One of my favorite things about the story is the elaborate courtesy with which the black South Africans treat each other. In world “not made for them,” a world that often treats them as subhuman, their almost tedious formalities and honorifics communicate to one another that they are indeed valued. The stylized humility of their courtesies seems to reflect a genuine humility–a voluntary humility–that gives the lie to the humiliations that are forced on them. That humility is best summarized, perhaps, in the formulation that is often repeated by Msimangu, a city pastor who shows Kumalo many kindnesses: “I am not kind. I am a selfish and sinful man, but God put his hands on me, that is all.”

Your library has Cry, The Beloved Country. They should be open today.

8 Comments
  • S.D. Smith
    6:20 PM, 12 April 2011

    Hip, hip, hooray. Thank you Alan Paton, What a fine book and an excellent few paragraphs on it, JR. I have always felt about this book what I feel about good hymns. They are too good for me to write, or write much about.
    This book is like a good hymn in other ways. It is truthful, poetic –musical even– and lands on forgiveness.

    Your point about the courteous ways of many of the blacks is telling. I have experienced that very personally. Especially among Zulus (like the fictional Umfundisi Kumalo) but also among many tribes both black and white in this beloved country, my second home.

  • Amy
    7:17 PM, 12 April 2011

    JR, I loved this book, too. We read it this past summer while Ford was in South Africa on a student exchange in the same exact geographic area as the setting of the book. Like S.D., I thought the book was lyrical, and anything I might say about it wouldn’t be adequate. You have done a lovely job, which is no surprise.
    J.R. is right…everyone should read this book. If you can’t find a copy, I will mail you mine. 🙂

  • Dan Kulp
    7:50 PM, 12 April 2011

    I read it and for weeks wanted to have a “go well”, “stay well” exchange anytime I parted company with someone. So much covered is so few words.
    Instead my cordial departure terms tend more towards – “what’s your vector, Victor.”

  • Jonathan Rogers
    8:00 PM, 12 April 2011

    Right on, SD. It was definitely hard to know what to say about this book. This one requires that you pick one little corner and say something and leave a whole lot unsaid.
    Actually, Amy, I lost my copy. Can you mail me yours?

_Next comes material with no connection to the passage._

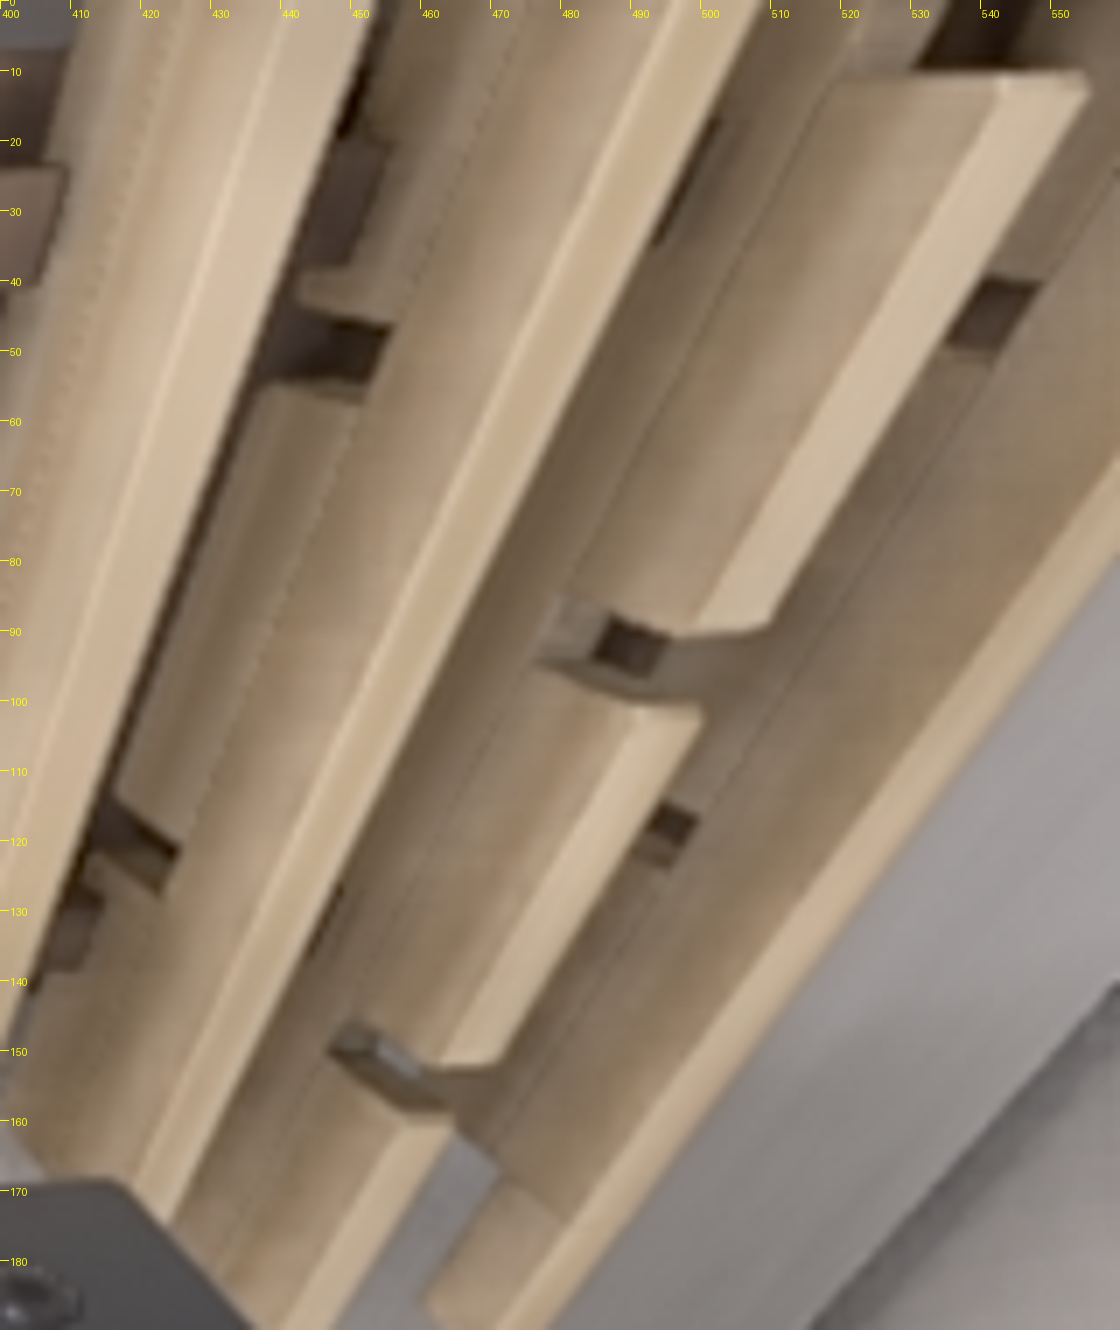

    So, Dan, if you’re saying goodbye to someone online and both of you are staying where you are, do you say “Stay well…Stay well?”

  • S.D. Smith
    8:31 PM, 12 April 2011

    Dan: isiZulu also features a greeting of, “I see you.” I can’t remember if that’s in the book. The response, of course, is “I am here.” This is the way to say “hello,” and “hello back,” in isiZulu.
    OK, this is making me very nostalgic.

  • Loren
    1:22 AM, 13 April 2011

    I have this book in my home library…and it’s one I’ve intended to read for years and haven’t…. Good reminder and good motivation to pull it off the shelf!

  • sally apokedak
    1:58 PM, 13 April 2011

    I’ve never read it so I went to Amazon to check it out. In their sample pages I didn’t actually get to any of the story itself because there were three author notes written for different editions of the book. How he wrote the book and got it published is a fascinating story.

  • Canaan Bound
    3:46 AM, 14 April 2011

    S.D. Smith, “I see you” reminds me of Avatar. Eew!